Midlands cities performing well in growth report

Matthew Hammond

Cities in the Midlands are performing above the UK average in terms of their growth, a new report has concluded.

The 2016 Good Growth for Cities Index is produced by PwC in collaboration with think-tank, Demos.

The report, the fifth produced by the pairing, measures the performance of 42 of the UK’s largest cities, England’s Local Enterprise Partnerships and the new Combined Authorities against a basket of categories defined by the public and business as key to local socio-economic success.

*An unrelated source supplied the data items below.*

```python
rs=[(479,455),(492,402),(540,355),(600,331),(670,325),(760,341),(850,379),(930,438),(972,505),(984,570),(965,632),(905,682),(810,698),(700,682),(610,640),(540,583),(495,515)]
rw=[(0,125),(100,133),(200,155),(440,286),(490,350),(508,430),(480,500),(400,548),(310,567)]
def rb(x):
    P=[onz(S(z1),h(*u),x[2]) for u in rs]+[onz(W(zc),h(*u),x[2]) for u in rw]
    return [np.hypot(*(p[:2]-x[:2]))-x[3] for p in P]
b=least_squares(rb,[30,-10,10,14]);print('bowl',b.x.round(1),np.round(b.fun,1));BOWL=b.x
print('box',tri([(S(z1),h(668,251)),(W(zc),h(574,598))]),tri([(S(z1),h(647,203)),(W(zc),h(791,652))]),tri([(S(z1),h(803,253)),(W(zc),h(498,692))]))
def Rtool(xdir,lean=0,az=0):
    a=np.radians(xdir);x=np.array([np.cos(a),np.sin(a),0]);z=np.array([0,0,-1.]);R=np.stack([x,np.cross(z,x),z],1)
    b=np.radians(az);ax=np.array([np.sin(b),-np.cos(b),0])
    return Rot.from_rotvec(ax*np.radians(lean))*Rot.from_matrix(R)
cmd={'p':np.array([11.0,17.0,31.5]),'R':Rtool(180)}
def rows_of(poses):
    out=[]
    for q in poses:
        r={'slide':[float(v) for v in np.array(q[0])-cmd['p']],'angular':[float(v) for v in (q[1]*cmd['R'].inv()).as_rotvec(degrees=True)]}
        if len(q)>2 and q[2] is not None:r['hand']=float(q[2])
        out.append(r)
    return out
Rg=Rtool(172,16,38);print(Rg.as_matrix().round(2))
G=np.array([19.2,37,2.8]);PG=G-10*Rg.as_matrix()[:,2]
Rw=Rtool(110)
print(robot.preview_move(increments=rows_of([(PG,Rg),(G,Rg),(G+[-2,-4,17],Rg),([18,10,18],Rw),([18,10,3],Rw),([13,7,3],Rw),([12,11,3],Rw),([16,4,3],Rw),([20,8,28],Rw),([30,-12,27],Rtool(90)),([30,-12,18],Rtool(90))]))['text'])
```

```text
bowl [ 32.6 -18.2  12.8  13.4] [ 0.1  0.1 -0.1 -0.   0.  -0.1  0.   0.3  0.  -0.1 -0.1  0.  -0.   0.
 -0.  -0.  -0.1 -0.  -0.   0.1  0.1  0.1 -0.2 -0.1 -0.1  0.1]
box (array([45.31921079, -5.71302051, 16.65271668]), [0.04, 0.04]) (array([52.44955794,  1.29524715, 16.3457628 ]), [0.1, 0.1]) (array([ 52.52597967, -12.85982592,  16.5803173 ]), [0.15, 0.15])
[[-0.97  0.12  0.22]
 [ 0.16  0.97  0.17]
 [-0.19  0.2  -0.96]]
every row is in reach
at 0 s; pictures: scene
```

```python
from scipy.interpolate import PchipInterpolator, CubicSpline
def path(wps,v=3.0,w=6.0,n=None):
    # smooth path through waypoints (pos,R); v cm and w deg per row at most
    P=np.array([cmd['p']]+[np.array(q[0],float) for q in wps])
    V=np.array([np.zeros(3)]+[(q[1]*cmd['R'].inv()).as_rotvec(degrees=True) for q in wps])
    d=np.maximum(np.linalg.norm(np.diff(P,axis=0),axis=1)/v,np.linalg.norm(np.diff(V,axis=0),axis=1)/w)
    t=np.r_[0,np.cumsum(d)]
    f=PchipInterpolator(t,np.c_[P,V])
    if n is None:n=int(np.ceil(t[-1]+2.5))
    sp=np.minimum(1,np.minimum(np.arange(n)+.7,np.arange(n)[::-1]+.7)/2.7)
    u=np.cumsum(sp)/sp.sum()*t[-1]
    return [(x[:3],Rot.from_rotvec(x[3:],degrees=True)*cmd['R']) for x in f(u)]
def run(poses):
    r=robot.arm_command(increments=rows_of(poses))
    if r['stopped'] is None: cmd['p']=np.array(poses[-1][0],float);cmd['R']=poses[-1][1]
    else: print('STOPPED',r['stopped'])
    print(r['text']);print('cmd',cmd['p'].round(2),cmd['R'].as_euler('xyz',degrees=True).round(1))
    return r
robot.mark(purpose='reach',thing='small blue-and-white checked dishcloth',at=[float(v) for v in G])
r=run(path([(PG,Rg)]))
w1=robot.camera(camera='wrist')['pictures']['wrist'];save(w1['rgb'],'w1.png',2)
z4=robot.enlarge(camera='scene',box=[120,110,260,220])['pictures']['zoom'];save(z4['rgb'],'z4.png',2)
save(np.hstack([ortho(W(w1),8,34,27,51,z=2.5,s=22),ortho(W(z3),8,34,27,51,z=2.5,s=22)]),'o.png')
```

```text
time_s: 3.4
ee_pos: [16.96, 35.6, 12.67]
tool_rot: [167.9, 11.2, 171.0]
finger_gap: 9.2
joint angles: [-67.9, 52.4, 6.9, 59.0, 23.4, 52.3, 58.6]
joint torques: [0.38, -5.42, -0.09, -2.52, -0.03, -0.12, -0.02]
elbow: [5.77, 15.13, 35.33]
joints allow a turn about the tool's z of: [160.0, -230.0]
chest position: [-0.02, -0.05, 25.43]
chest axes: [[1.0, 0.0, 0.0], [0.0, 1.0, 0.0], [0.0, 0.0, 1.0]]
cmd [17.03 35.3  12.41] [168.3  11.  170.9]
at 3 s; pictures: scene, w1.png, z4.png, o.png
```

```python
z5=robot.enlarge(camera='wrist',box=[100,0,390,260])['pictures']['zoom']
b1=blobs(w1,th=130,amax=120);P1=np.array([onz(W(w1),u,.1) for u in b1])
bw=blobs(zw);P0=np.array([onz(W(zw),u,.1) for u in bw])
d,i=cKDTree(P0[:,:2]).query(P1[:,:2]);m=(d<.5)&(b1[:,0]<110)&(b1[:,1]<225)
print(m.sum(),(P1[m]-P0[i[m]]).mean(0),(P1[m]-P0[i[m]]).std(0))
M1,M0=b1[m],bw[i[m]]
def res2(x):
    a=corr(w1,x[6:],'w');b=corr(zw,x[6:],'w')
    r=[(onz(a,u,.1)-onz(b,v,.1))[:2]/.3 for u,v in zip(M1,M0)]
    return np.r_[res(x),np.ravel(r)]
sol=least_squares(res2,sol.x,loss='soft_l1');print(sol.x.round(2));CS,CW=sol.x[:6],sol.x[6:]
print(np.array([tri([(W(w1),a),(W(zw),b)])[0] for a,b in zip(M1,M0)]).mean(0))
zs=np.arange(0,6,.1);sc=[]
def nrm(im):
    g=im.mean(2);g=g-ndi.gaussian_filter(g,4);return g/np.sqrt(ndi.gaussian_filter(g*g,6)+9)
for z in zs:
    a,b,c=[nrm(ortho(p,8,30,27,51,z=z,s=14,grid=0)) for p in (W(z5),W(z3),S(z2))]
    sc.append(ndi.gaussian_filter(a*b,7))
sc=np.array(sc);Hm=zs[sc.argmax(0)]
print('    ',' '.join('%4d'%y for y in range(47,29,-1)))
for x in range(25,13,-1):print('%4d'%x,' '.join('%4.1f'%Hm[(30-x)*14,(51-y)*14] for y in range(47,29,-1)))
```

Moving beyond a simple measure of gross value-added (GVA), the 10 factors assessed by the index include jobs, health, income and skills, work-life balance, house-affordability, travel-to-work times, income equality and pollution, as well as business start-ups.

The 2016 report says that the eight cities in the Midlands included in the index – which somewhat bizarrely includes Milton Keynes – are performing well on:

•    Jobs, where half of the cities are above UK average level.
•    Health and new businesses per head, where almost half of the cities in the region are above average, and the rest at the UK average level.
•    Transport and environment, where all cities in the Midlands score around the UK average, or above in the cases of Coventry and Milton Keynes.

The index also reveals that Leicester, Coventry and Nottingham are all performing at or above the UK average on all measures. Stoke and Derby are close behind with only one measure each falling below average.

Milton Keynes is rated as the best performing city – although its somewhat dubious claim to be in the Midlands questions its relevance – ranking 7th overall in the UK. It has the most wide-ranging score profile being above average for jobs, income, health, new businesses, owner occupation and environment but below average on elements such as work-life balance, housing affordability and income distribution.

When compared with the 2015 index, the category with the largest improvement in score is job. These improvements are in line with the national trend. Across the region, the categories that have seen the biggest score reductions are owner occupation and work-life balance.

Commenting on the region’s performance, Matthew Hammond, regional chairman for PwC in the Midlands, said the index made encouraging reading.

“Birmingham remains the most investable city for real estate in the UK ahead of Manchester, Edinburgh and London and as the capital of the Midlands remains the first-choice destination for those relocating out of London,” he said.

“The investments in infrastructure including rail, metro trams and HS2 combined with high levels of commercial and residential development activity across the city are making a dramatic difference to the look, feel and welcome the city provides to visitors.  Our reputation, image and profile beyond the boundaries of our region is changing and for the better.

“The West Midlands Combined Authority area fares favourably in our Good Growth report too, sitting third in the UK, a springboard for the advent of an elected Mayor in 2017 to take the region further forward.”

He said the challenge in 2017 and beyond would be for the region’s public, civic, business, education and civic leaders to work together to deliver wider economic, employment and skills benefits.